Author:
Edition: 2012
Publisher: Springer
Binding: Hardcover
ISBN: 2817803353
Biosimilars: A New Generation of Biologics
Biologics have revolutionised the treatment of many severe conditions, delivering exceptional clinical results but also producing exceptionally high prices. Medical books Biosimilars. As patents expire, copies and price competition are expected throughout the world. However, due to the intrinsic heterogeneity and molecular complexity of biologic medicinal products, their copies cannot simply be authorized under the “generic rule” valid for small chemical entities. In response, a dedicated regulation was issued in the European Union. It is based on the concept of “biological medicinal products similar to a biological reference product”, or “biosimilars” Medical books Biosimilars: A Generation Of Biologics By Hardcover Book (english). Store Search search Title, ISBN and Author Biosimilars: A New Generation of Biologics Estimated delivery 3-12 business days Format Hardcover Condition Brand New Biosimilars are copies of biological medicinal products no longer protected by certification. Detailing new EU legal and regulatory frameworks on biosimilars, this book also analyzes their safety, marketing, and funding, and includes a section on US rules. Publisher Description Due to their origins and complexity, biotechnological medic
Download link for Biologics and Biosimilars: Balancing Incentives for ..., 9781240556885
Store Search search Title, ISBN and Author Biosimilars: A New Generation of Biologics Estimated delivery 3-12 business days Format Hardcover Condition Brand New Biosimilars are copies of biological medicinal products no longer protected by certification.
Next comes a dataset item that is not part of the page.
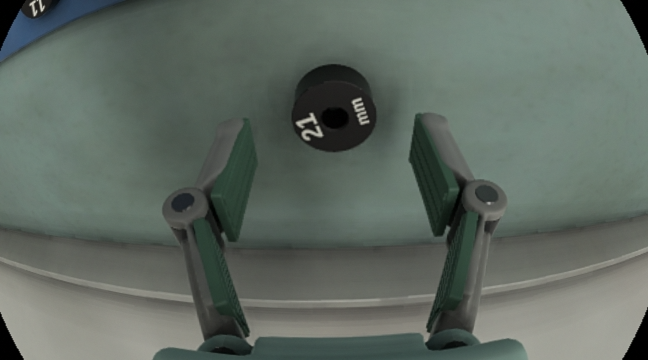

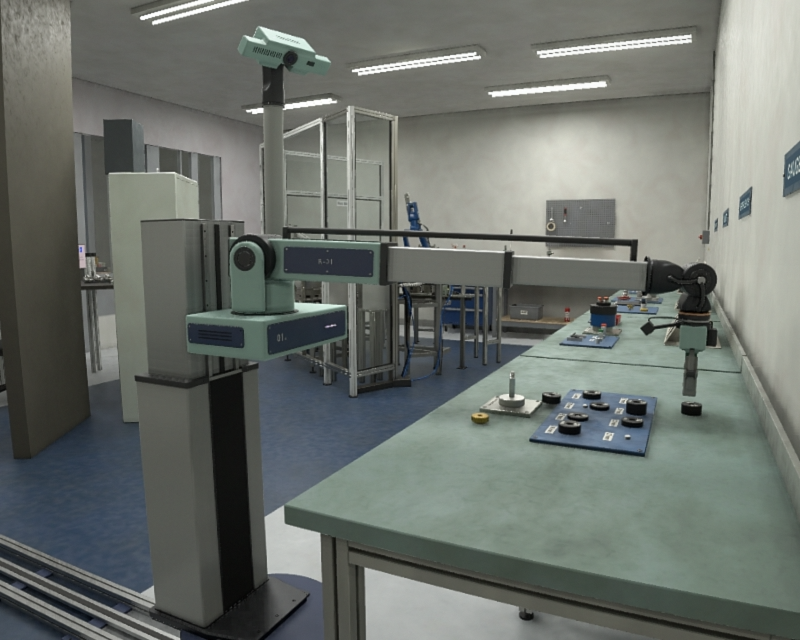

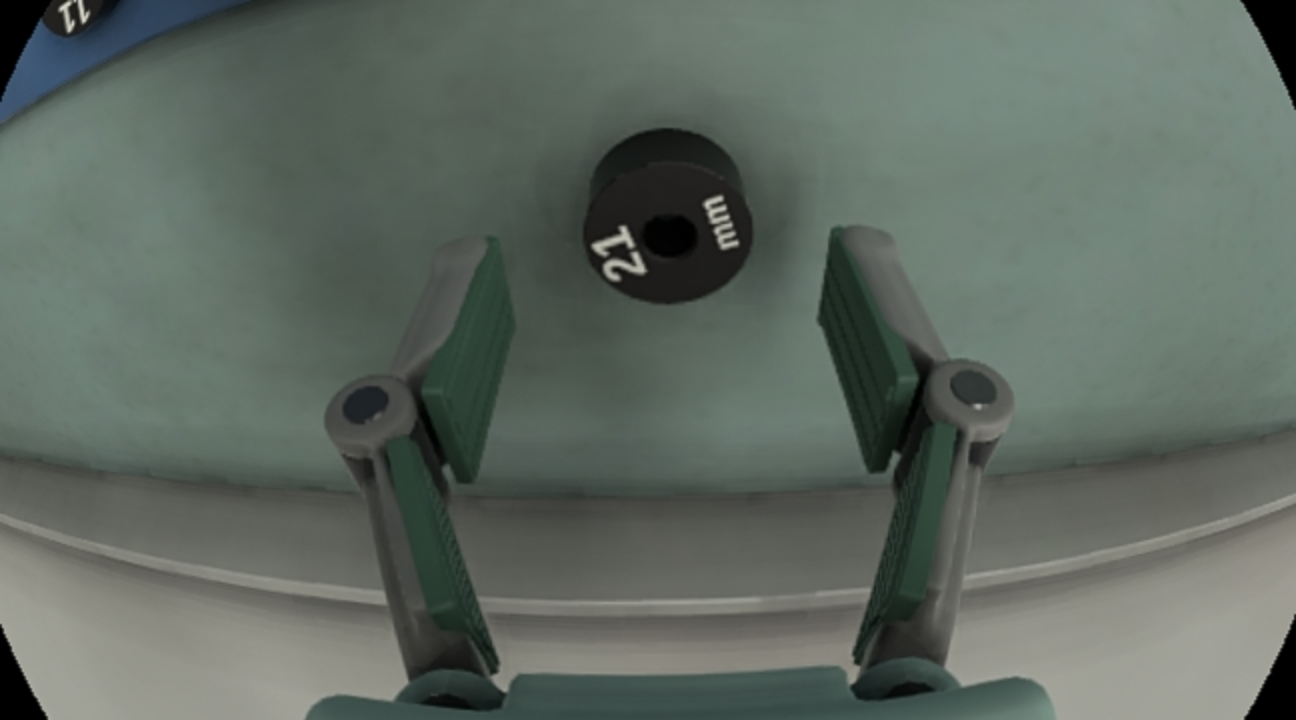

Detailing new EU legal and regulatory frameworks on biosimilars, this book also analyzes their safety, marketing, and funding, and includes a section on US rules. Publisher Description Due to their origins and complexity, biotechnological medic
Bibliogov 9781240556885 Biologics and Biosimilars: Balancing Incentives for Innovation Description The BiblioGov Project is an effort to expand awareness of the public documents and records of the US Government via print publications. In broadening the public understanding of government and its work, an enlightened democracy can grow and prosper. Ranging from historic Congressional Bills to the most recent Budget of the United States Government, the BiblioGov Project spans a wealth of governm
Biologics have revolutionised the treatment of many severe conditions, delivering exceptional clinical results but also producing exceptionally high prices. As patents expire, copies and price competition are expected throughout the world. However, due to the intrinsic heterogeneity and molecular complexity of biologic medicinal products, their copies cannot simply be authorized under the “generic rule” valid for small chemical entities.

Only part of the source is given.